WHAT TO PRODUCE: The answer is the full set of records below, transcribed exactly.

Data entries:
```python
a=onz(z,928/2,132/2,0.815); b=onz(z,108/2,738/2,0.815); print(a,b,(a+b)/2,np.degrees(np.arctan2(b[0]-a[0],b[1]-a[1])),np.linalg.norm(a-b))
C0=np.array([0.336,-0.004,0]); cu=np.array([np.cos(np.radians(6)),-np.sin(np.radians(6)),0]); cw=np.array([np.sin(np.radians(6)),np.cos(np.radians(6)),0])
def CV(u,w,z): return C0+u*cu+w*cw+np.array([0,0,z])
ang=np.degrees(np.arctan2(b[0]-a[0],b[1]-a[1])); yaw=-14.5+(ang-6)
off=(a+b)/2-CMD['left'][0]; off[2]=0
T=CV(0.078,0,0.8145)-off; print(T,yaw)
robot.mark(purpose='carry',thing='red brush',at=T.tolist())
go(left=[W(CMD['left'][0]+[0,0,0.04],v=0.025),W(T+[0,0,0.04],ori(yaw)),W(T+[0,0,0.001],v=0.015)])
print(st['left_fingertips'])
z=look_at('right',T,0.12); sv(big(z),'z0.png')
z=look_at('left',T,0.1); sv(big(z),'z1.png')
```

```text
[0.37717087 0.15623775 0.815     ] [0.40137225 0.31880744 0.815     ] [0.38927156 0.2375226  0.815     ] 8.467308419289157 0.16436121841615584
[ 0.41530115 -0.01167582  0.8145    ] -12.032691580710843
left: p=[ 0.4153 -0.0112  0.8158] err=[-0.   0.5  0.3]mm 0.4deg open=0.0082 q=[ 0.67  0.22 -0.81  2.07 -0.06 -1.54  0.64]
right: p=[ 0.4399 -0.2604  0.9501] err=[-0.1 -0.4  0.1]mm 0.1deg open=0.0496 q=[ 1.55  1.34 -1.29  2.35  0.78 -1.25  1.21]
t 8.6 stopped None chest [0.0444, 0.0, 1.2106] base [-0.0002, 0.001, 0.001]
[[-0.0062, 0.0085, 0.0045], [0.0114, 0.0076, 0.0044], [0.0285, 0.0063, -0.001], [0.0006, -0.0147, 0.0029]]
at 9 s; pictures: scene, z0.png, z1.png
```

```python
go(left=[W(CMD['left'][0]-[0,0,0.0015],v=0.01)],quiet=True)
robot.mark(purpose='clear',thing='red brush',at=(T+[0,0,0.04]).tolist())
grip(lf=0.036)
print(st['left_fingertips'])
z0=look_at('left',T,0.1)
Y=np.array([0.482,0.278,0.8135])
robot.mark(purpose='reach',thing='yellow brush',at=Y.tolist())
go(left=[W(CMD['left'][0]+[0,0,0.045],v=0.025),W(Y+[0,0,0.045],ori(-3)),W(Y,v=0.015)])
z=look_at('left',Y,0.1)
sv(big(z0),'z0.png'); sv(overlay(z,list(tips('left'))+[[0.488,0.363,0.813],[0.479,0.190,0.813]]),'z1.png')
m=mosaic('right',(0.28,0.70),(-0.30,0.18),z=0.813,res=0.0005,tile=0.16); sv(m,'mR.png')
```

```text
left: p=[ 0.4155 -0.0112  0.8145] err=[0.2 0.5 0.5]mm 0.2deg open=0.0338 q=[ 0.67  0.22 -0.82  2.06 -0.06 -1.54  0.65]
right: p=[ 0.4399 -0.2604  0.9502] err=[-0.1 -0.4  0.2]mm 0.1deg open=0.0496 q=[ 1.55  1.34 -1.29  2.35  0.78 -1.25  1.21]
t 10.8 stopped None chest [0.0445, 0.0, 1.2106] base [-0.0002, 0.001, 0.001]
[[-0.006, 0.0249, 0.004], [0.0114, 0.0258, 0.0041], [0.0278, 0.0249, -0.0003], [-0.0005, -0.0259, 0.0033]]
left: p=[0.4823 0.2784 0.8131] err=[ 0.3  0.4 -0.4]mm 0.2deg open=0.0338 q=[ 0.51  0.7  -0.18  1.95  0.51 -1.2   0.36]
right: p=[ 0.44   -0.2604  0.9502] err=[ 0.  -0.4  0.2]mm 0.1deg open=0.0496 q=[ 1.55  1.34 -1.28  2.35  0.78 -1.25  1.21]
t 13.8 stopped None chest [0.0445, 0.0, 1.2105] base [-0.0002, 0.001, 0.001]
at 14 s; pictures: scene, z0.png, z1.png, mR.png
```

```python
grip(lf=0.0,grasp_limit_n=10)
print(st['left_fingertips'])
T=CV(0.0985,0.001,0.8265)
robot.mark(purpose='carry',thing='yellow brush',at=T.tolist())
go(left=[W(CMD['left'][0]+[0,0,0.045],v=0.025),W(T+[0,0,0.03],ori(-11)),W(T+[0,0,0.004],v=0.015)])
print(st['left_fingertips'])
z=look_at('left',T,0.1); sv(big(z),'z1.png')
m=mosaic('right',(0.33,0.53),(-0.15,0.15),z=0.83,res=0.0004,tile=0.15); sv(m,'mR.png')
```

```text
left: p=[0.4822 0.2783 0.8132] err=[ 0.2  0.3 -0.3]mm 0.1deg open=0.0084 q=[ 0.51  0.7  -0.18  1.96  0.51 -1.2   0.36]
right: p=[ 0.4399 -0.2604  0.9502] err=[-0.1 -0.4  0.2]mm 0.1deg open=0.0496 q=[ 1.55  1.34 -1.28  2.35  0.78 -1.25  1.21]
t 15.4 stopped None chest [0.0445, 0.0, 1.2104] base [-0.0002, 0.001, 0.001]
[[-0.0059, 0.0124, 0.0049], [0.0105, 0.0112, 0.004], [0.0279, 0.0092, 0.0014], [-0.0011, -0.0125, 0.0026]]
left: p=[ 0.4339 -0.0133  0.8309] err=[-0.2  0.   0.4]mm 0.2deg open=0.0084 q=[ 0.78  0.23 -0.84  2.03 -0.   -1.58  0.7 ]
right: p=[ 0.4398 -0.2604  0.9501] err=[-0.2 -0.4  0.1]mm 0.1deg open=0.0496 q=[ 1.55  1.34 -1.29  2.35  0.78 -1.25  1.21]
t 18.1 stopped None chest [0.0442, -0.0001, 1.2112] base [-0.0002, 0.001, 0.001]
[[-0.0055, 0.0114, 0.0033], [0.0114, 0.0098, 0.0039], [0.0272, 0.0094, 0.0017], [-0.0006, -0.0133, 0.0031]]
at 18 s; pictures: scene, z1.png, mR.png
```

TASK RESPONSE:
```python
a=onz(z,928/2,132/2,0.815); b=onz(z,108/2,738/2,0.815); print(a,b,(a+b)/2,np.degrees(np.arctan2(b[0]-a[0],b[1]-a[1])),np.linalg.norm(a-b))
C0=np.array([0.336,-0.004,0]); cu=np.array([np.cos(np.radians(6)),-np.sin(np.radians(6)),0]); cw=np.array([np.sin(np.radians(6)),np.cos(np.radians(6)),0])
def CV(u,w,z): return C0+u*cu+w*cw+np.array([0,0,z])
ang=np.degrees(np.arctan2(b[0]-a[0],b[1]-a[1])); yaw=-14.5+(ang-6)
off=(a+b)/2-CMD['left'][0]; off[2]=0
T=CV(0.078,0,0.8145)-off; print(T,yaw)
robot.mark(purpose='carry',thing='red brush',at=T.tolist())
go(left=[W(CMD['left'][0]+[0,0,0.04],v=0.025),W(T+[0,0,0.04],ori(yaw)),W(T+[0,0,0.001],v=0.015)])
print(st['left_fingertips'])
z=look_at('right',T,0.12); sv(big(z),'z0.png')
z=look_at('left',T,0.1); sv(big(z),'z1.png')
```

```text
[0.37717087 0.15623775 0.815     ] [0.40137225 0.31880744 0.815     ] [0.38927156 0.2375226  0.815     ] 8.467308419289157 0.16436121841615584
[ 0.41530115 -0.01167582  0.8145    ] -12.032691580710843
left: p=[ 0.4153 -0.0112  0.8158] err=[-0.   0.5  0.3]mm 0.4deg open=0.0082 q=[ 0.67  0.22 -0.81  2.07 -0.06 -1.54  0.64]
right: p=[ 0.4399 -0.2604  0.9501] err=[-0.1 -0.4  0.1]mm 0.1deg open=0.0496 q=[ 1.55  1.34 -1.29  2.35  0.78 -1.25  1.21]
t 8.6 stopped None chest [0.0444, 0.0, 1.2106] base [-0.0002, 0.001, 0.001]
[[-0.0062, 0.0085, 0.0045], [0.0114, 0.0076, 0.0044], [0.0285, 0.0063, -0.001], [0.0006, -0.0147, 0.0029]]
at 9 s; pictures: scene, z0.png, z1.png
```

```python
go(left=[W(CMD['left'][0]-[0,0,0.0015],v=0.01)],quiet=True)
robot.mark(purpose='clear',thing='red brush',at=(T+[0,0,0.04]).tolist())
grip(lf=0.036)
print(st['left_fingertips'])
z0=look_at('left',T,0.1)
Y=np.array([0.482,0.278,0.8135])
robot.mark(purpose='reach',thing='yellow brush',at=Y.tolist())
go(left=[W(CMD['left'][0]+[0,0,0.045],v=0.025),W(Y+[0,0,0.045],ori(-3)),W(Y,v=0.015)])
z=look_at('left',Y,0.1)
sv(big(z0),'z0.png'); sv(overlay(z,list(tips('left'))+[[0.488,0.363,0.813],[0.479,0.190,0.813]]),'z1.png')
m=mosaic('right',(0.28,0.70),(-0.30,0.18),z=0.813,res=0.0005,tile=0.16); sv(m,'mR.png')
```

```text
left: p=[ 0.4155 -0.0112  0.8145] err=[0.2 0.5 0.5]mm 0.2deg open=0.0338 q=[ 0.67  0.22 -0.82  2.06 -0.06 -1.54  0.65]
right: p=[ 0.4399 -0.2604  0.9502] err=[-0.1 -0.4  0.2]mm 0.1deg open=0.0496 q=[ 1.55  1.34 -1.29  2.35  0.78 -1.25  1.21]
t 10.8 stopped None chest [0.0445, 0.0, 1.2106] base [-0.0002, 0.001, 0.001]
[[-0.006, 0.0249, 0.004], [0.0114, 0.0258, 0.0041], [0.0278, 0.0249, -0.0003], [-0.0005, -0.0259, 0.0033]]
left: p=[0.4823 0.2784 0.8131] err=[ 0.3  0.4 -0.4]mm 0.2deg open=0.0338 q=[ 0.51  0.7  -0.18  1.95  0.51 -1.2   0.36]
right: p=[ 0.44   -0.2604  0.9502] err=[ 0.  -0.4  0.2]mm 0.1deg open=0.0496 q=[ 1.55  1.34 -1.28  2.35  0.78 -1.25  1.21]
t 13.8 stopped None chest [0.0445, 0.0, 1.2105] base [-0.0002, 0.001, 0.001]
at 14 s; pictures: scene, z0.png, z1.png, mR.png
```

```python
grip(lf=0.0,grasp_limit_n=10)
print(st['left_fingertips'])
T=CV(0.0985,0.001,0.8265)
robot.mark(purpose='carry',thing='yellow brush',at=T.tolist())
go(left=[W(CMD['left'][0]+[0,0,0.045],v=0.025),W(T+[0,0,0.03],ori(-11)),W(T+[0,0,0.004],v=0.015)])
print(st['left_fingertips'])
z=look_at('left',T,0.1); sv(big(z),'z1.png')
m=mosaic('right',(0.33,0.53),(-0.15,0.15),z=0.83,res=0.0004,tile=0.15); sv(m,'mR.png')
```

```text
left: p=[0.4822 0.2783 0.8132] err=[ 0.2  0.3 -0.3]mm 0.1deg open=0.0084 q=[ 0.51  0.7  -0.18  1.96  0.51 -1.2   0.36]
right: p=[ 0.4399 -0.2604  0.9502] err=[-0.1 -0.4  0.2]mm 0.1deg open=0.0496 q=[ 1.55  1.34 -1.28  2.35  0.78 -1.25  1.21]
t 15.4 stopped None chest [0.0445, 0.0, 1.2104] base [-0.0002, 0.001, 0.001]
[[-0.0059, 0.0124, 0.0049], [0.0105, 0.0112, 0.004], [0.0279, 0.0092, 0.0014], [-0.0011, -0.0125, 0.0026]]
left: p=[ 0.4339 -0.0133  0.8309] err=[-0.2  0.   0.4]mm 0.2deg open=0.0084 q=[ 0.78  0.23 -0.84  2.03 -0.   -1.58  0.7 ]
right: p=[ 0.4398 -0.2604  0.9501] err=[-0.2 -0.4  0.1]mm 0.1deg open=0.0496 q=[ 1.55  1.34 -1.29  2.35  0.78 -1.25  1.21]
t 18.1 stopped None chest [0.0442, -0.0001, 1.2112] base [-0.0002, 0.001, 0.001]
[[-0.0055, 0.0114, 0.0033], [0.0114, 0.0098, 0.0039], [0.0272, 0.0094, 0.0017], [-0.0006, -0.0133, 0.0031]]
at 18 s; pictures: scene, z1.png, mR.png
```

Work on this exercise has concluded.